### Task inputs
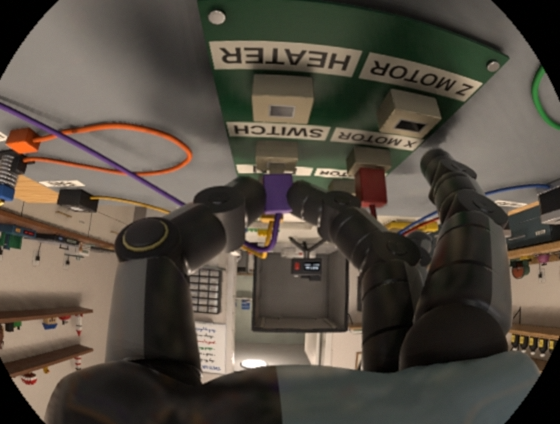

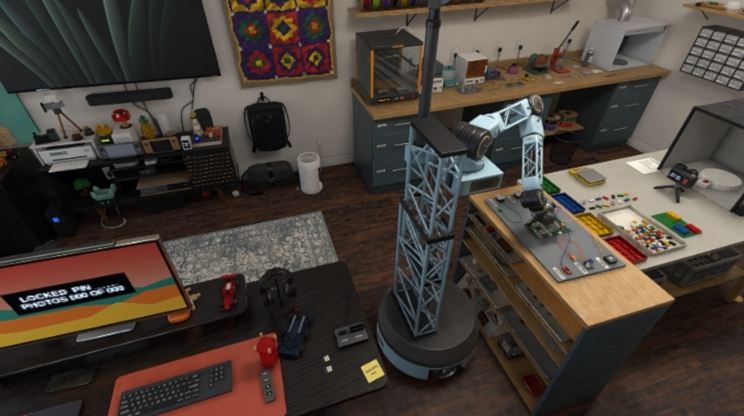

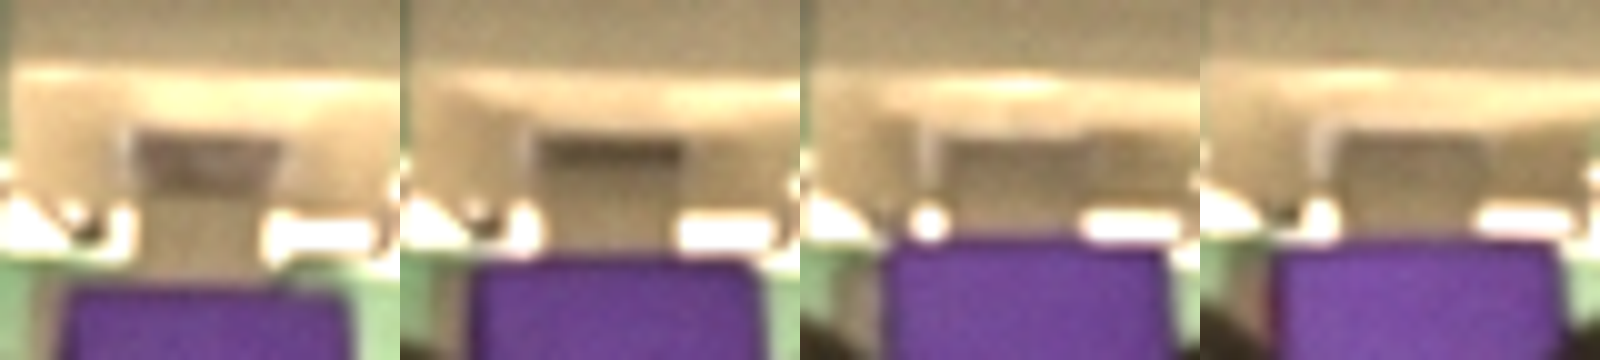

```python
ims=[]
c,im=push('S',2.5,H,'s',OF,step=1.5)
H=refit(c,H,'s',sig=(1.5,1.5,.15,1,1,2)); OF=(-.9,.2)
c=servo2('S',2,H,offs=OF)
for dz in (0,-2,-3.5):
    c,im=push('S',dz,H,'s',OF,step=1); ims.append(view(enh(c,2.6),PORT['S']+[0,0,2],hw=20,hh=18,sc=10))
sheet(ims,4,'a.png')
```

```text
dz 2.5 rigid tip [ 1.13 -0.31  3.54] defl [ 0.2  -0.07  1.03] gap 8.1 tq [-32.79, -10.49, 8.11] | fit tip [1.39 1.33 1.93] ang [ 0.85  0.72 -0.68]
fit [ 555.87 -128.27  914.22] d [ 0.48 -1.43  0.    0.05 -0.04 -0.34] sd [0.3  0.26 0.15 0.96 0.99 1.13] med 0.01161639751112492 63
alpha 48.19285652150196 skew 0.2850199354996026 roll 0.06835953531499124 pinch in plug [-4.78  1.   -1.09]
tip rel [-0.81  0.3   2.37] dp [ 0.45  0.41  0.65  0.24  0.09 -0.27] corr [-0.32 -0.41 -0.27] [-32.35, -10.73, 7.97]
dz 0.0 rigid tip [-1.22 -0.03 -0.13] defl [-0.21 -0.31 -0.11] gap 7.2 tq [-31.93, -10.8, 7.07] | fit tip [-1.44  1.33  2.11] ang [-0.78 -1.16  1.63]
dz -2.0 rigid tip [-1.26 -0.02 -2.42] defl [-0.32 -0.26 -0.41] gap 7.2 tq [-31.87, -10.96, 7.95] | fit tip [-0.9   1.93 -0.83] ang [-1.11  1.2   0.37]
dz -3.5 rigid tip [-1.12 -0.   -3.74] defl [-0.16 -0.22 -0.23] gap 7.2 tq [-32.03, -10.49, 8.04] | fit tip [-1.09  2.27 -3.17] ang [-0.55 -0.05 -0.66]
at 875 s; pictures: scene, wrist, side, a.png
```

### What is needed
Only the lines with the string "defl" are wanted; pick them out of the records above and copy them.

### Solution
dz 2.5 rigid tip [ 1.13 -0.31  3.54] defl [ 0.2  -0.07  1.03] gap 8.1 tq [-32.79, -10.49, 8.11] | fit tip [1.39 1.33 1.93] ang [ 0.85  0.72 -0.68]
dz 0.0 rigid tip [-1.22 -0.03 -0.13] defl [-0.21 -0.31 -0.11] gap 7.2 tq [-31.93, -10.8, 7.07] | fit tip [-1.44  1.33  2.11] ang [-0.78 -1.16  1.63]
dz -2.0 rigid tip [-1.26 -0.02 -2.42] defl [-0.32 -0.26 -0.41] gap 7.2 tq [-31.87, -10.96, 7.95] | fit tip [-0.9   1.93 -0.83] ang [-1.11  1.2   0.37]
dz -3.5 rigid tip [-1.12 -0.   -3.74] defl [-0.16 -0.22 -0.23] gap 7.2 tq [-32.03, -10.49, 8.04] | fit tip [-1.09  2.27 -3.17] ang [-0.55 -0.05 -0.66]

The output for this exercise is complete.